Столь же комично происшествие в одном венгерском городке, в котором кузнеца обвиняли в убийстве, но бургомистр приговорил к повешению портного, потому что в городке было два портных и всего один кузнец, терять которого не хотелось (а преступление следовало покарать). Такое смещение, такой перенос вины с личности виновника на другую противоречит, разумеется, всем законам сознательной логики, но отнюдь не противоречит способам мышления бессознательного. Я без колебаний назову последнюю историю комической, однако историю с котлом все-таки отнес к случаям остроумия. Что ж, теперь я согласен с тем, что и ее правильнее считать комической, но мне ясно, почему мое столь уверенное прежде чувство привело к сомнению по поводу того, является эта история комической или остроумной.
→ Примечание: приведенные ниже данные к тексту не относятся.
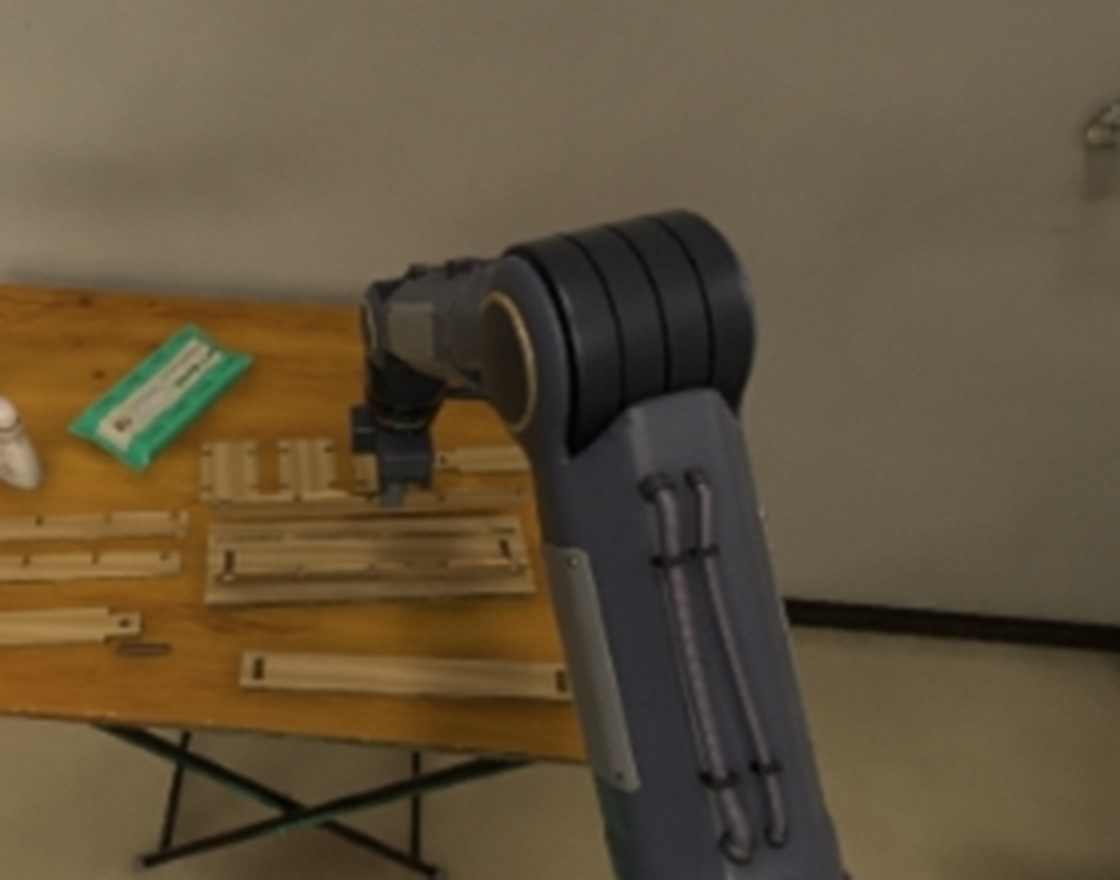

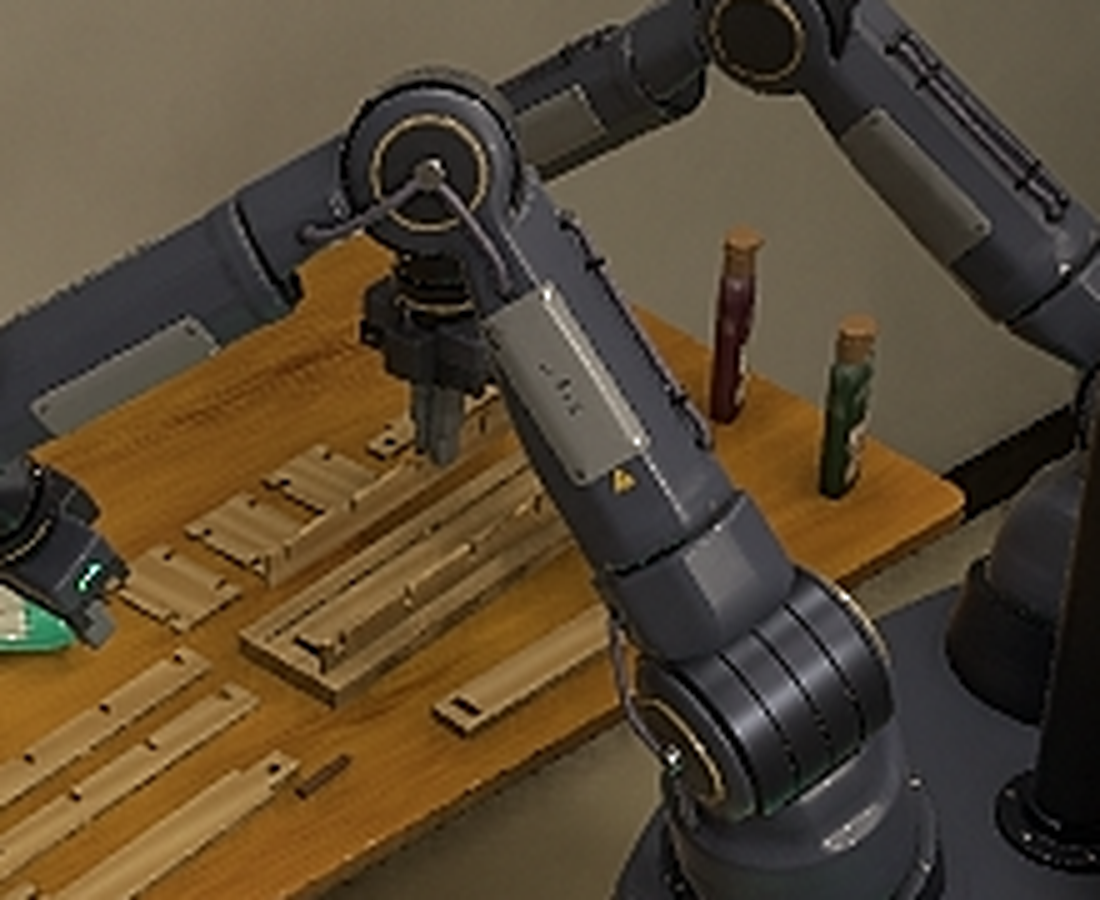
Перед нами тот именно случай, когда невозможно, руководствуясь одним только чувством, решить, когда конкретно возникает комизм вследствие выявления способа мышления, свойственного бессознательному. Такая история может одновременно быть комической и остроумной, но выглядит при этом шуткой, даже сохраняя суть комизма, поскольку использование мыслительных ошибок бессознательного напоминает об остроумии (как и прочие приемы обнаружения скрытого комизма).
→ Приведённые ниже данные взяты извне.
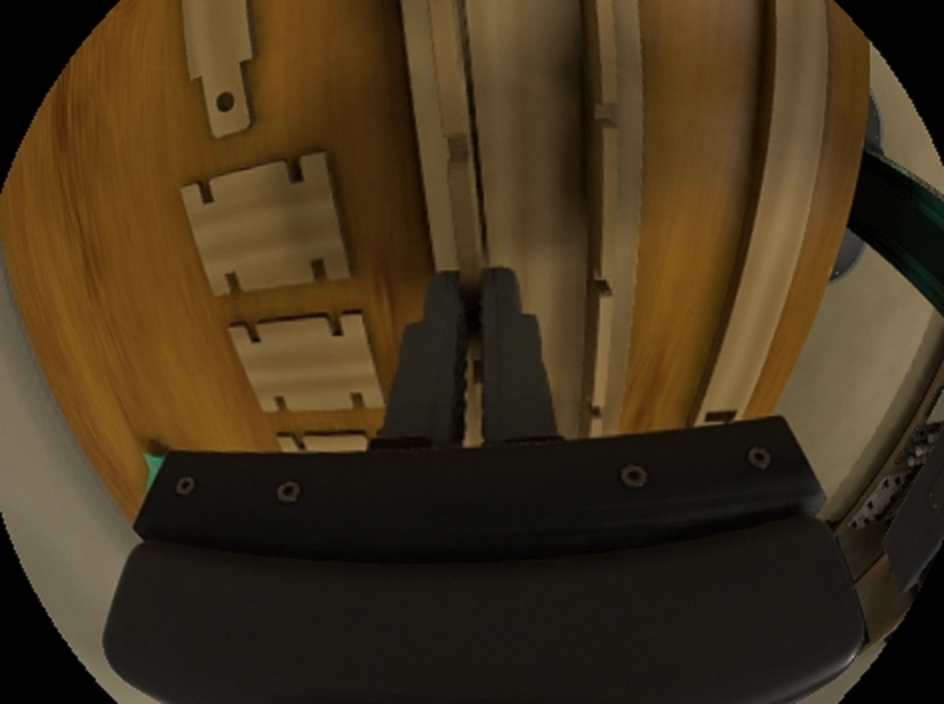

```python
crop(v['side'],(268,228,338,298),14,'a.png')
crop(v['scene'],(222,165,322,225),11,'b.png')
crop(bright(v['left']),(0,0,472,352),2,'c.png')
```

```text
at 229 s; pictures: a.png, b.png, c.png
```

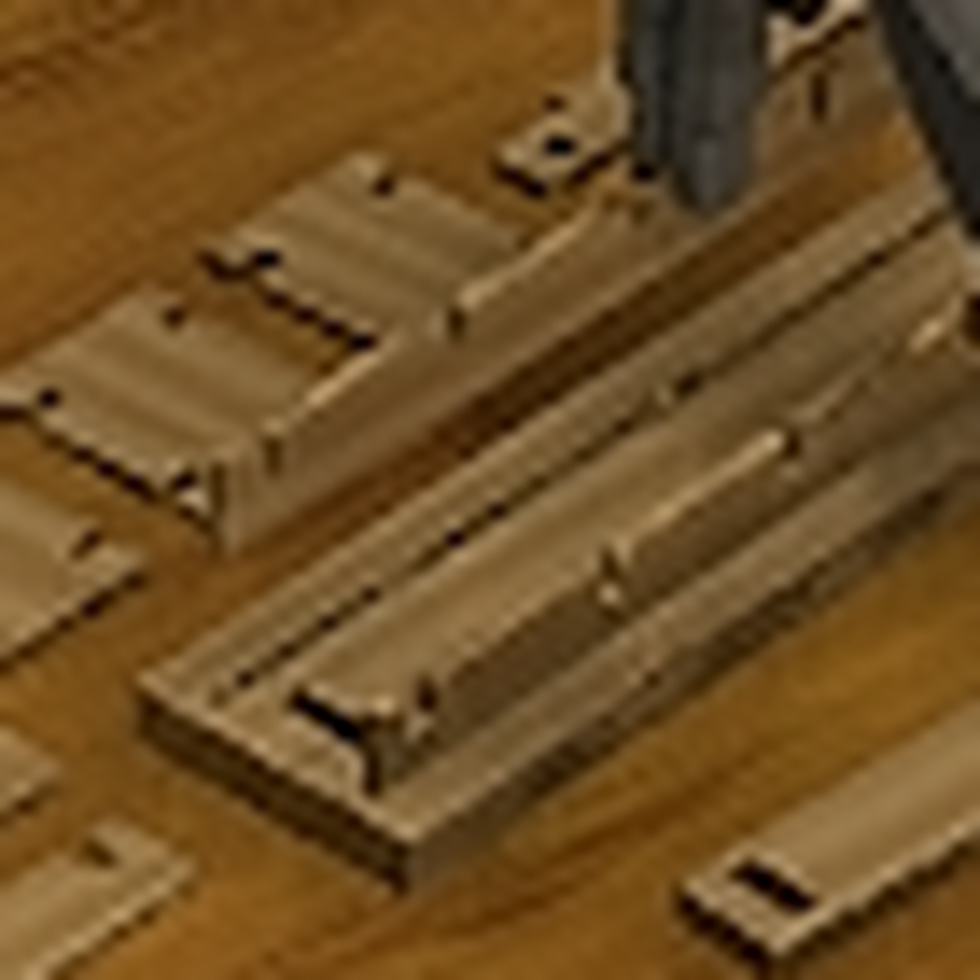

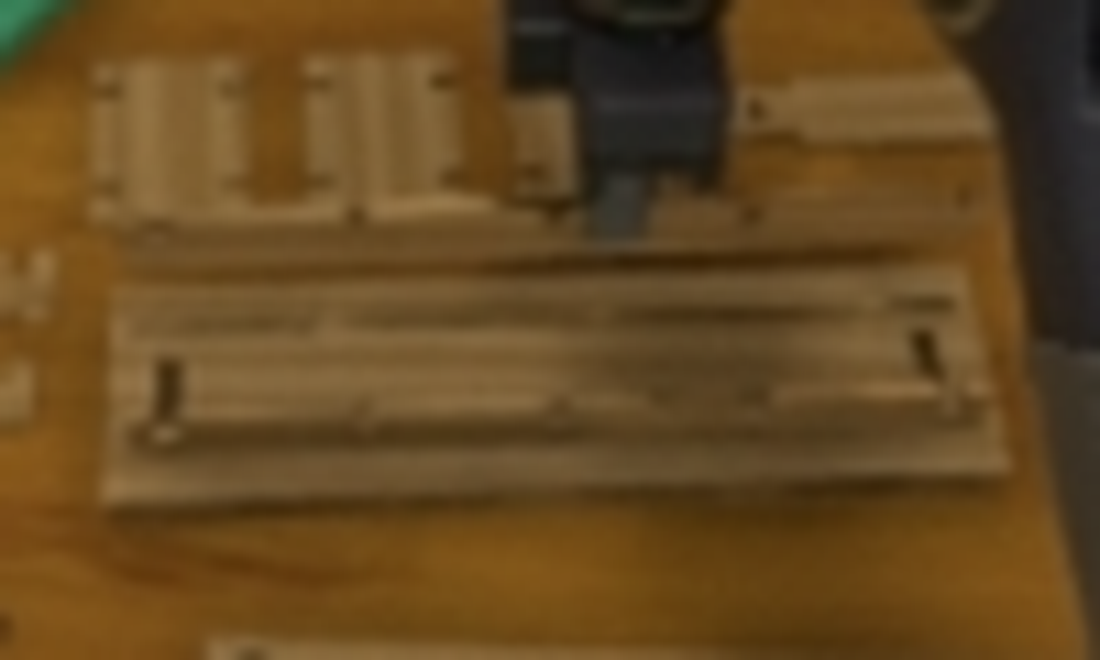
Я придаю особое значение точному выяснению этого спорного пункта моих рассуждений, то есть отношениям остроумия и комического, а потому хочу дополнить сказанное выше рядом негативных суждений. Прежде всего обращает на себя внимание тот факт, что обсуждавшийся случай совпадения остроумия с комизмом не тождественен предыдущему. Различие, безусловно, очень тонкое, но о нем можно говорить с уверенностью. В предыдущем случае комизм обусловливался раскрытием психического автоматизма. Этот автоматизм присущ далеко не одному только бессознательному, он не играет сколько-нибудь заметной роли среди технических приемов остроумия. Разоблачение связывается с остроумием случайно, когда его применяют иные технические приемы остроумия – скажем, отображение с помощью противоположности. Но при работе бессознательного мышления совпадение остроумия и комизма неизбежно, так как тот же самый прием, который автору шутки служит техникой высвобождения удовольствия, непременно доставляет третьему лицу комическое удовольствие.
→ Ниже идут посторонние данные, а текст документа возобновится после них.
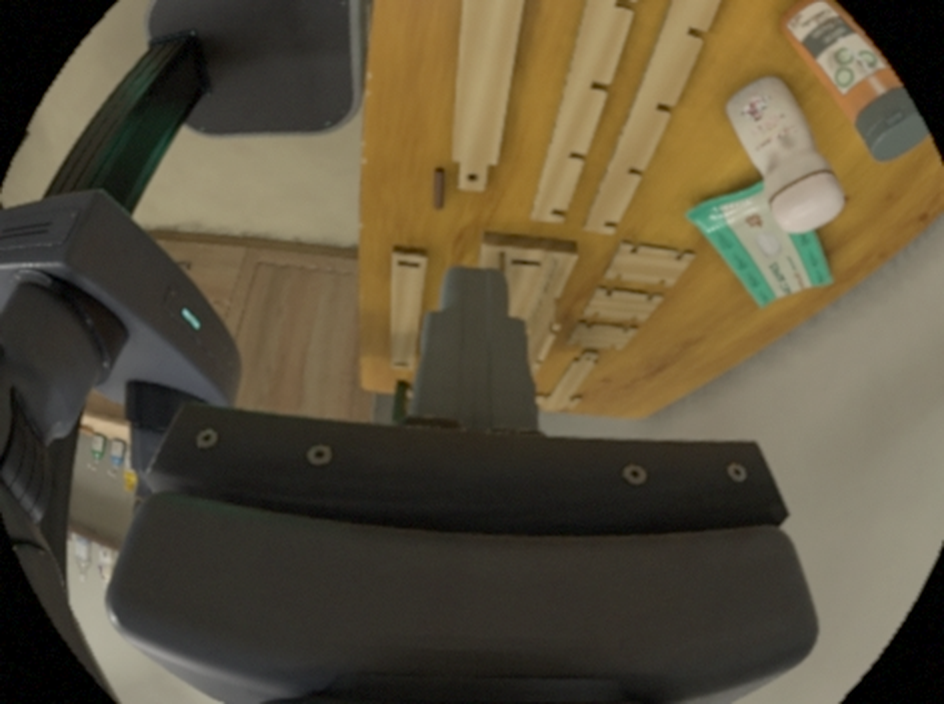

Легко поддаться искушению, попытаться обобщить последний случай и ринуться на поиски связей между остроумием и комизмом в том, что воздействие шуток на третье лицо осуществляется в согласии с действием механизма комического удовольствия. Но это вовсе не так. Совпадение с комическим налицо далеко не во всех, даже не в большинстве шуток. Наоборот, чаще возможно строго отделить остроумие от комизма. Если шутке удается избавиться от видимости бессмыслицы (это верно для большинства острот, построенных на двусмысленности и намеке), то у слушателя не отыщется и следа воздействия, сходного с комическим. Удостовериться в этом можно на примерах, приведенных выше, и на некоторых новых.
Поздравительная телеграмма к 70-летию со дня рождения некоего азартного игрока: «Trente et qua-rante»[156] (разделение с аллюзией)».
Описание производства табака у Хевеши: «Ярко-желтые листья… окунали в раствор и растворяли в нем» (многократное употребление одного и того же материала).
Мадам де Ментенон[157] в обществе называли мадам де Ментенан (Maintenant, изменение имени).
Профессор Кэстнер сказал одному князю, что встал перед телескопом во время лицезрения звезд: «Мой принц, вы, конечно, светлейший (dur-chlauchtig), но не прозрачный (durchsichtig)».
Графа Андраши прозвали «министром прекрасной внешности»[158].
Можно еще отметить, что все остроты с «бессмысленным фасадом» кажутся комическими и должны, следовательно, оказывать соответствующее воздействие. Однако я напоминаю о том, что подобные остроты зачастую действуют на слушателя иначе, вызывают смущение и склонность к их неприятию. Значит, надо установить, является ли бессмысленность в шутке комической – или всего-навсего сугубой, неприкрашенной бессмыслицей. Этого мы еще не выяснили, а потому заключаем, что шутки по их природе надлежит отличать от комизма, что они порой совпадают с комическим – в некоторых частных случаях и по своему стремлению извлекать удовольствие из умственных источников.
В изучении отношений остроумия к комизму перед нами всплывает то отличие, которое нужно признать важнейшим и которое указывает одновременно на основную психологическую черту комизма. Источник удовольствия от шуток мы по необходимости перенесли в бессознательное, но нет ни малейшего повода к тому, чтобы поступать так же с источником комического удовольствия. Наоборот, все наши исследования дают понять, что источником комического удовольствия является сравнение двух затрат, и обе мы должны отнести к предсознательному. Остроумие и комизм различаются в первую очередь психической локализацией; шутка, можно сказать, есть вклад в комическое из области бессознательного.